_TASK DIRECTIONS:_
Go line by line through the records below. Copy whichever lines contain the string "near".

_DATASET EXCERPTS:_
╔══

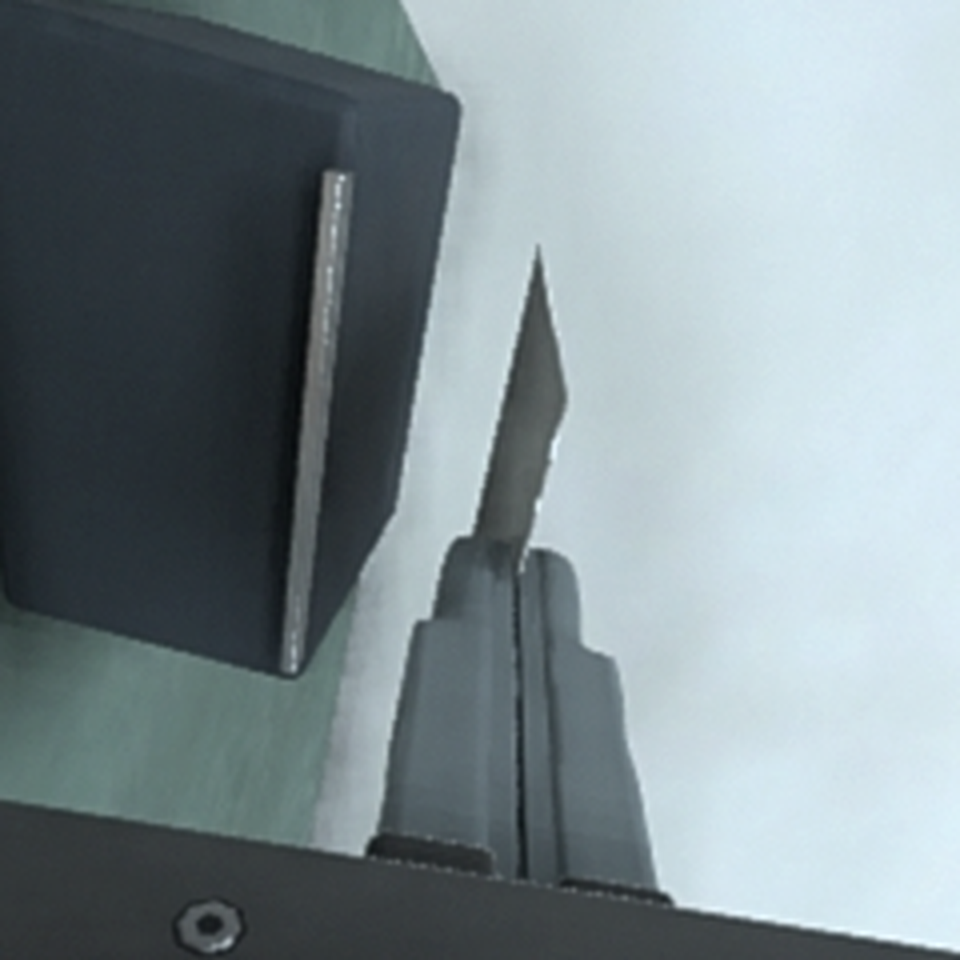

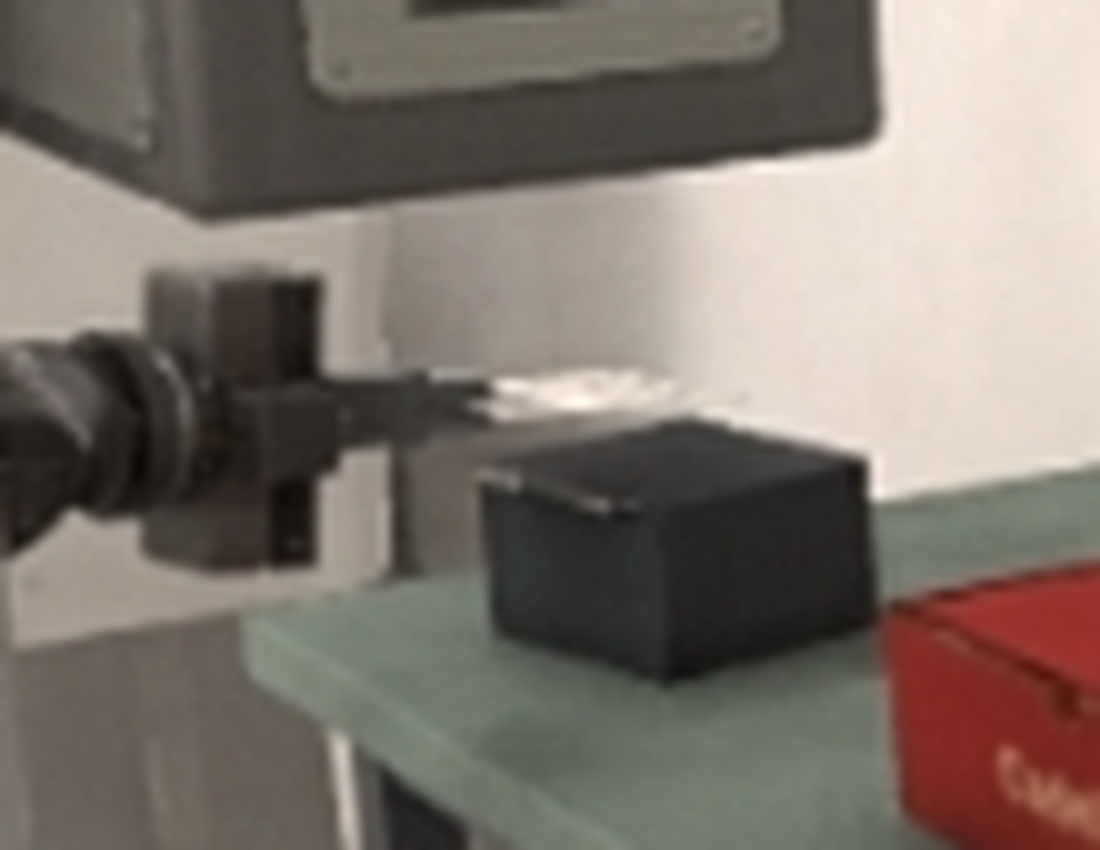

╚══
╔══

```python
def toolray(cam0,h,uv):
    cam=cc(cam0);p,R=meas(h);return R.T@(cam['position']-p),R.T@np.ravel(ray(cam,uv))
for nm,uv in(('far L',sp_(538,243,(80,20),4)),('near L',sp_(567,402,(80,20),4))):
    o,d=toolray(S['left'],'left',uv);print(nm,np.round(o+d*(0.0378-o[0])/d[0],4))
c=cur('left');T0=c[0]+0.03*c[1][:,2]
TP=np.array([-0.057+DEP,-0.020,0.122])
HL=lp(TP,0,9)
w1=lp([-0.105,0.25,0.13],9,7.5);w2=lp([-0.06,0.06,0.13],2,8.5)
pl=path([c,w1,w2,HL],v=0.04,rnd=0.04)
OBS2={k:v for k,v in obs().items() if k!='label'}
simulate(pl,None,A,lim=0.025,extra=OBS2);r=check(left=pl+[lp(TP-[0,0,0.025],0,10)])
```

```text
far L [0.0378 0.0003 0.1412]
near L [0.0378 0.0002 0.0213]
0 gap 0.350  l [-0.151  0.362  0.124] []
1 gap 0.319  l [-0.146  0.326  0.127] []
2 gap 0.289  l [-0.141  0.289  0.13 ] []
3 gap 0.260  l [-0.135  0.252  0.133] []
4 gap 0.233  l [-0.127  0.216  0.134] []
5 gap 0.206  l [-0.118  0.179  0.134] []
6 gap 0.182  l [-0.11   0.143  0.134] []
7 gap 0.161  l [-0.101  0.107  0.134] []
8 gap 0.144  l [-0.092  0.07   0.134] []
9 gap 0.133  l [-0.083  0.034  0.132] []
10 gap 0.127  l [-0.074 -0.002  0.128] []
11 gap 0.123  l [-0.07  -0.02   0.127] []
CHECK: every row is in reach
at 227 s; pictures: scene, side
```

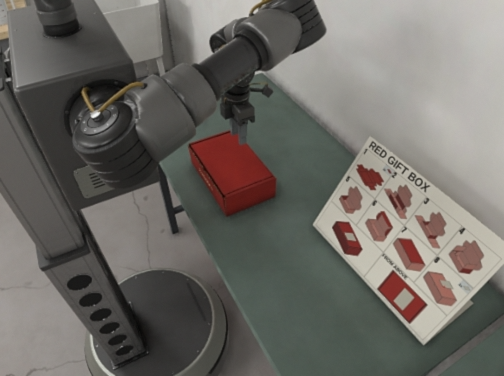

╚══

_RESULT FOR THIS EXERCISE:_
for nm,uv in(('far L',sp_(538,243,(80,20),4)),('near L',sp_(567,402,(80,20),4))):
near L [0.0378 0.0002 0.0213]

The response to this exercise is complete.